Once you have a Twitter account, you search for people you are interested in and push the button that says “Follow.” (If you’re interested, you can follow me at mjweb.) When people you are following take a notion to “tweet,” their message goes out to their followers via the cell phone (SMS) network, as well as via instant messages and the Twitter website. When you want to tweet, people who have decided to follow you will see your message too. The result is a new (and popular) channel for conversations among people.
Like most people, at first I thought it was, well … just weird.
Who wants to hear me (or anyone else) talk about their visit to Burger King, or the Nikon camera they want to buy, or how tired they are from taking the red-eye from San Francisco? Especially when you may not really know these people?

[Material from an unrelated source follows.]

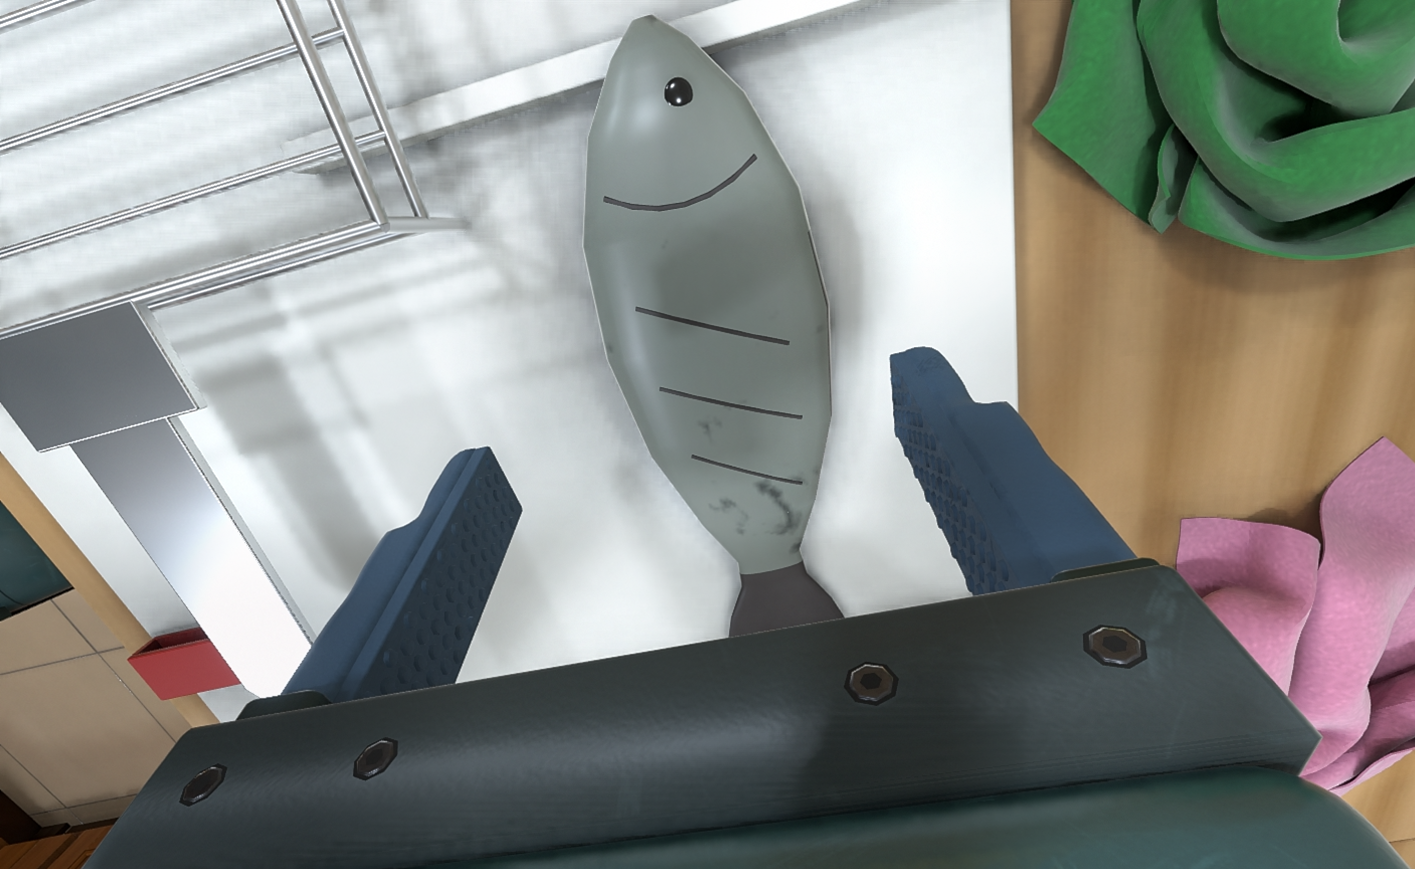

Yet once you follow people you are interested in, you learn all sorts of new and interesting information you didn’t know before. During the presidential debates, for instance, some of the people I was following revealed volumes about themselves through their tweets. I’ve learned about people’s families, their travel schedules, and their personal reactions to McCain’s and Obama’s comments in the presidential debates. These are important things to learn if you are to really know people.
You can send direct messages to individuals (rather than to everyone who is following you) by entering an @ before their “handle” (e.g., @mjweb). And, of course, you can search the Twitter feed for messages containing words you are interested in. There is a lot of power in that, as I’ll discuss in a moment.
Here are some examples of why Twitter is growing so fast:
Someone heard about a bomb threat on the block where he worked. By sending a tweet, the news spread incredibly quickly. “Armano,” actually David Armono who writes the Logic + Emotion blog, tweeted recently about someone who fell off a building where he works in downtown Chicago. Earthquake news, even military movements like Russia’s activities in Eastern Europe’s Georgia, was spread by tweets much faster than such news has ever been able to spread before. All of the major news services are now monitoring Twitter for this reason!
Here’s another example closer to home: Home Depot placed an ad in a local newspaper with an offer that caused a man to visit his neighborhood store. Unfortunately, the local store knew nothing about the offer, and since he did not have the ad with him, refused his request. Of course, he announced his frustration to the world by sending a tweet!
This is where the story gets interesting: It turns out someone from Home Depot’s marketing department was “listening in” to Twitter feeds, searching for conversations about Home Depot. The man’s tweet caught their attention, so they called him to see if they could help. They then called his local Home Depot in an attempt to solve the problem!
Smart companies like Home Depot and even Comcast are starting to listen to Twitter to find and try to solve customer service problems. They consider it an early-stage warning system of sorts. Investors are even using it to keep up with news and behind-the-scenes information about the companies they are interested in.
Why Should You Be Interested in Twitter?
Why might someone be interested in what you or I say on Twitter? I’ll use myself, as an example.
As of this writing, I have 64 people following me. That’s not very many, folks! Some people, like Guy Kawasaki, have over 20,000 followers (although Twitter is trying to limit the number to 2000 now)!
By the time you read this, there will be more people following me because new followers arrive every day.
Why? Maybe they’re curious about what I’m like as a person, or they like my book, or they are interested in learning more about me because they think I might be someone who could help their business. Perhaps I fall into their target market and they think they might be able to sell me something in the future. Maybe they want to study my communication/marketing techniques. Except for the individuals whom I know personally, I don’t know why people follow me for sure.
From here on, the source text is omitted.